1RM計算ツール(自己最大挙上重量)
挙上した重量と完了したレップ数を入力すると、推定1RM(自己最大挙上重量)を計算します。筋力トレーニングで最も広く使われているEpley公式とBrzycki公式の平均値を採用しています。
この計算の仕組み
Epley公式は1RMを 重量 × (1 + レップ数 ÷ 30) として推定します。計算がシンプルで、レップ数が多いときにやや高めの数値が出やすく、多くのトレーニング記録アプリで標準採用されています。
Brzycki公式は1RMを 重量 × 36 ÷ (37 − レップ数) として推定します。中程度のレップ数ではEpleyよりわずかに低めに出る傾向があり、37レップ以上では数式が成立しないため、その場合はEpleyの値のみを使用します。

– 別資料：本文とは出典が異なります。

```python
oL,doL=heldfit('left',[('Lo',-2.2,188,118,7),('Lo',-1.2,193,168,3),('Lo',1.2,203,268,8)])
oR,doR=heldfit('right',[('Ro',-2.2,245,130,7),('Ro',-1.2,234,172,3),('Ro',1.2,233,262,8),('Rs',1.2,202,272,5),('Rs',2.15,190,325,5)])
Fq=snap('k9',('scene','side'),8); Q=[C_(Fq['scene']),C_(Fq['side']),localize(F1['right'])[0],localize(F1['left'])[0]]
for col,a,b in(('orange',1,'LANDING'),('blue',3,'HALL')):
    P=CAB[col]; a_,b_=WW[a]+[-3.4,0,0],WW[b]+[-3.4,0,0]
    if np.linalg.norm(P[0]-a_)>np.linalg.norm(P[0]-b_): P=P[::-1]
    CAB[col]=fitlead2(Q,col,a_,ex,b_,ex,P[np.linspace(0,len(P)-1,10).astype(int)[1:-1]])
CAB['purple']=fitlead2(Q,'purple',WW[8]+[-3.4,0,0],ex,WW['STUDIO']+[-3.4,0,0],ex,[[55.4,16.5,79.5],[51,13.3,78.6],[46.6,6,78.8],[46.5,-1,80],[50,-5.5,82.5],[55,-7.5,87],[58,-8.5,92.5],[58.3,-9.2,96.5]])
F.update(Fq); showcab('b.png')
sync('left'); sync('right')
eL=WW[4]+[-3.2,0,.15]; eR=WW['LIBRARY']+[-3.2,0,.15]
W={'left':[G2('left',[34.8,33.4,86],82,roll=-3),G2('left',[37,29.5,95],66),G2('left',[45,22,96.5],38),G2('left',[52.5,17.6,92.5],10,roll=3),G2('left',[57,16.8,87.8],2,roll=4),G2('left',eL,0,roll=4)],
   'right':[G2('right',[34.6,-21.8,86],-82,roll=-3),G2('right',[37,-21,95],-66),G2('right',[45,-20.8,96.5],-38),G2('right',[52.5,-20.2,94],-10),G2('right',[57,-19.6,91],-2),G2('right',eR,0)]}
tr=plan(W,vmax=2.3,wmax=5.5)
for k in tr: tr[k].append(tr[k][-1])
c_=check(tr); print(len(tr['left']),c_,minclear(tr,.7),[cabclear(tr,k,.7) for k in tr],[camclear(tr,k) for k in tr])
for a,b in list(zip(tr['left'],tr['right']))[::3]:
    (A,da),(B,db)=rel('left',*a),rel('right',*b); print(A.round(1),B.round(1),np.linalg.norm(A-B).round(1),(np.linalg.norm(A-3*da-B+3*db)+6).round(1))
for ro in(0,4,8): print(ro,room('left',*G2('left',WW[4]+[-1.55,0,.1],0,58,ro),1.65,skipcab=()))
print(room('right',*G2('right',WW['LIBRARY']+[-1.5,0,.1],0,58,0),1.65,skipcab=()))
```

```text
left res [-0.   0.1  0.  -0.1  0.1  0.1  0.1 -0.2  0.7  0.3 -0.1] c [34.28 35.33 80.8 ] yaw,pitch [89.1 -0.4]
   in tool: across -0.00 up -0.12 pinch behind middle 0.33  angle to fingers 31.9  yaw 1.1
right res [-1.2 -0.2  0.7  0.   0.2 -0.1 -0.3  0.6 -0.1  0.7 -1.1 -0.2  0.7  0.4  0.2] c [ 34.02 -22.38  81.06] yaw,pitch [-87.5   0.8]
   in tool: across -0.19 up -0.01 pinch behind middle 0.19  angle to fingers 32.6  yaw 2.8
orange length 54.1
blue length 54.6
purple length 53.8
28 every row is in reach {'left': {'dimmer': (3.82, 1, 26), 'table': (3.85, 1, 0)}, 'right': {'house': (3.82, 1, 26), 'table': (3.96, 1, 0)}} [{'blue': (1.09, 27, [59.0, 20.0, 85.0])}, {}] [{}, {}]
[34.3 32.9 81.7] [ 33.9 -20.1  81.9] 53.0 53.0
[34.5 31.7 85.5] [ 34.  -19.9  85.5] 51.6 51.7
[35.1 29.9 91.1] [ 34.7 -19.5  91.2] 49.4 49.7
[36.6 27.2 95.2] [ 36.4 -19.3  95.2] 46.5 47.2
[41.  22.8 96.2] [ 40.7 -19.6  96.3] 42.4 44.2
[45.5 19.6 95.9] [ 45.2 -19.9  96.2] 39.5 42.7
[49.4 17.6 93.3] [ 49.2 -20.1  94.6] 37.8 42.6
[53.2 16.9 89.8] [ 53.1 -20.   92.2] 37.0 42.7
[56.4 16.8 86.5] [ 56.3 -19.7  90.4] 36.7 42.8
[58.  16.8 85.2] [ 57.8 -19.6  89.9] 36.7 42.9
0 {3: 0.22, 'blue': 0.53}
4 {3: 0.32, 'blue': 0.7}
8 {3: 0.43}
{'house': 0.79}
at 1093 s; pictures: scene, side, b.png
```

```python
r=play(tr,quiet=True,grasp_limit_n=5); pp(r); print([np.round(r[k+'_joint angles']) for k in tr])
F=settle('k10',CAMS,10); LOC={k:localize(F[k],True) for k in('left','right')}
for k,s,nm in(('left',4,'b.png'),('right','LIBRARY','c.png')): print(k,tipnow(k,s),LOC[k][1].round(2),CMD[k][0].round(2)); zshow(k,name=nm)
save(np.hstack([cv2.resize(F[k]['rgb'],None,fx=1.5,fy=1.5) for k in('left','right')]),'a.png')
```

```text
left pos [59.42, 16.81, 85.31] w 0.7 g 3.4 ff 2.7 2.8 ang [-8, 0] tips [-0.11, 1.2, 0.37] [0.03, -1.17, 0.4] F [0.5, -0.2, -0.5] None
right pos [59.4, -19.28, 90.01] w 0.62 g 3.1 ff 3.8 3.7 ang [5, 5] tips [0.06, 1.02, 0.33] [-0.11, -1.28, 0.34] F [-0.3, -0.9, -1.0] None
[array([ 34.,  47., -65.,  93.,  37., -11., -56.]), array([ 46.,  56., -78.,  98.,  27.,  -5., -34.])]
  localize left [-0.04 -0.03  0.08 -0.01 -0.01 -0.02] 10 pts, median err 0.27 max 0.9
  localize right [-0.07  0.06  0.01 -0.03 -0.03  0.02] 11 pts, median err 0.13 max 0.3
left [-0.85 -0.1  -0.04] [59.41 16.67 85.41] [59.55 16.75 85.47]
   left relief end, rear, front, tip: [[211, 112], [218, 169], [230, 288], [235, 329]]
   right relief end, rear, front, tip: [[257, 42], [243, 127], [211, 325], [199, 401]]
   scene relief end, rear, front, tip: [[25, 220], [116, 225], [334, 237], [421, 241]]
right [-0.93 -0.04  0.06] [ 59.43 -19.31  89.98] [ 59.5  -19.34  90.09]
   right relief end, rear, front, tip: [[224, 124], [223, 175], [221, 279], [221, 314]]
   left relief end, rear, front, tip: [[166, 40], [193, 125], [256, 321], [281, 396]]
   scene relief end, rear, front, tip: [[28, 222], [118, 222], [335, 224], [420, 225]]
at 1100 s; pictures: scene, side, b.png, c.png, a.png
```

結果は両方の公式の平均値です(ちょうど1レップを入力した場合は、その重量自体がすでに1RMなのでそのまま表示されます)。異なる方法で導かれた2つの公式を平均することで、どちらか一方だけのクセを打ち消す効果があります。
計算例
1RMから求めるトレーニング重量の割合
推定1RMがわかれば、多くの筋力トレーニングプログラムはそれを基準にトレーニング重量の割合を設定します。割合ごとの一般的なレップ数は次の通りです:
| 1RMに対する% | 一般的なレップ数 | 主な用途 |
|---|---|---|
| 100% | 1 | 最大挙上テスト |
| 95% | 2 | ピーキング/筋力 |
| 90% | 4 | 筋力 |
| 85% | 6 | 筋力・筋肥大 |
| 80% | 8 | 筋肥大 |
| 75% | 10 | 筋肥大 |
| 70% | 12 | 筋肥大/持久力 |
レップ数が増えるほど精度が下がる理由
EpleyとBrzyckiのいずれの公式も、レップ数と疲労の間にほぼ線形の関係があると仮定しています。この仮定は10レップ程度までは比較的よく当てはまりますが、それを超えると純粋な筋力よりも筋持久力や乳酸耐性の影響が大きくなり、リフターによって数値が過大または過小に評価されやすくなります。普段12〜20レップの範囲でトレーニングしている場合、その結果から得られる1RM推定値はプログラムの基準ではなく、あくまで大まかな目安として扱ってください。
テスト・推定前のウォームアップ
- 非常に軽い重量で2〜3セットの一般的なウォームアップを行い、体温を上げて動作パターンを確認します。
- 3〜4セットかけて重量を段階的に上げながらレップ数を減らし、推定に使う目標重量まで到達します。
- 作業セットは限界またはその直前で止めましょう。フォームが崩れた後の反復はレップ数の信頼性を下げます。
- 高重量セットの間は2〜5分休憩を取り、前のセットの疲労が推定値に影響しないようにします。
安全に関する注意
サブマキシマルセットからの推定は、実際に1レップの最大重量をテストするより安全です。特に初心者、一人でトレーニングする人、けがから復帰したばかりの人にはその傾向が強く当てはまります。実際に1RMをテストする場合は、バーベル種目ではスポッターやセーフティピンを必ず使用し、フォームが崩れているときやセッション中の他の種目ですでに疲労している状態で最大重量に挑戦しないようにしてください。